BSI publishes organizational resilience standard

by Brianna Crandall — January 5, 2015—BSI, the U.K.-based business standards company, recently published a landmark standard that provides an overview of resilience, describing the foundations required and explaining how to build resilience. It therefore deals with an organization’s capacity to anticipate, respond and adapt—which BSI reminds could be crucial to its survival.

BS 65000 Guidance for Organizational Resilience provides guidance on achieving enhanced organizational resilience and articulates the benefits of doing so. Currently, standards exist within the crisis management and business continuity management arenas that impact on the overall governance of an organization. This standard can help to enhance these practices by integration of the disciplines that are essential for resilience. BS 65000 references other activities including risk management, horizon scanning and change management.

Bringing coherence to these disciplines and activities is a very important and growing issue for all businesses to include within their essential business behaviors, says BSI. The initiatives should mesh with an effective strategic facilities management plan. To demonstrate the global value of this standard, ISO (International Organization for Standardization) is developing ISO 22316—Organizational Resilience, which is due to publish in 2016, and BS 65000 is providing the basis for this standard.
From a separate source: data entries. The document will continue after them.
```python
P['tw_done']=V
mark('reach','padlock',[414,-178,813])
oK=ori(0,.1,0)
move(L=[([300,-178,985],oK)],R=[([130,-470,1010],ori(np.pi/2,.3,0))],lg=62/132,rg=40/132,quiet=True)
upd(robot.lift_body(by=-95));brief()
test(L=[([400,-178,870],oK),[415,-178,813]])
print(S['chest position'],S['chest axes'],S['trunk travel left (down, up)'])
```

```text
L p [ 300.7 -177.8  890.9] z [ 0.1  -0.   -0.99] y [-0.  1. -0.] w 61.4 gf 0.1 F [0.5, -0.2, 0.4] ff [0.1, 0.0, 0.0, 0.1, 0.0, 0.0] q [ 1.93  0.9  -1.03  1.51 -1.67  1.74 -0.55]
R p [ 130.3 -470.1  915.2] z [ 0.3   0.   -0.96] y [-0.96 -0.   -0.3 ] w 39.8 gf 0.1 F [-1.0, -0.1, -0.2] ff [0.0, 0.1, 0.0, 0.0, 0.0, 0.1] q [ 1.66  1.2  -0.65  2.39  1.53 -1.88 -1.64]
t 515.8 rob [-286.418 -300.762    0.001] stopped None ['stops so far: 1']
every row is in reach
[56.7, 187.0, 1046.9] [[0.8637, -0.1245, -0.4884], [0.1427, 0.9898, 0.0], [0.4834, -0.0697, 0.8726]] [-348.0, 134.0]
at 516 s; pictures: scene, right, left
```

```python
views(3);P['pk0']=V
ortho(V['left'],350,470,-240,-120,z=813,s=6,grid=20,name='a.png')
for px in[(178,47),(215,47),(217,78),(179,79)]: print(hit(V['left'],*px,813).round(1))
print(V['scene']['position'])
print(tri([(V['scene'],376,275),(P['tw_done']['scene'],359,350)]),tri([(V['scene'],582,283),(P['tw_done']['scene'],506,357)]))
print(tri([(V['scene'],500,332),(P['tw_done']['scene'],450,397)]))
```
The benefits of resilience are clear, says BSI, and enable organizations to:

  • Adapt/improvise successfully to unforeseen and disruptive changing environments
  • Gain a competitive edge by identifying gaps and taking advantage of opportunities
  • Be more agile and innovative by learning from trends
  • Reduce costs and increase efficiency by avoiding potential pitfalls
  • Obtain a better understanding of risks and opportunities
  • Preserve and improve a company’s reputation by being seen as vigilant and robust
  • Engender trust among external clients and internally among staff
  • Cultivate a culture of shared purpose and values

Anne Hayes, head of market development for Governance and Risk at BSI, commented, “Organizations that are resilient behave in a very specific way and have long understood what this means to their long-term success. They take a proactive approach to governing themselves and have pinpointed the importance of being forewarned. BS 65000 can work alongside their existing risk, crisis and business continuity management strategies to provide a solid defense against weathering a tough business climate.”

BS 65000:

  • Offers basic tools for assessing the resilience measures of an organization
  • Works as a guidance document in an advisory capacity with principles outlined
  • Contains a maturity model for measurement
  • Includes questions organizations can use to assess their resilience measures
  • Enables upper-level management to describe a strategy for organizational resilience that identifies benefits, behaviors of resilient organizations

BSI notes that a wide range of experts and representatives from a cross-section of industry, trade bodies and academia were involved in the consensus-based process for developing the standard.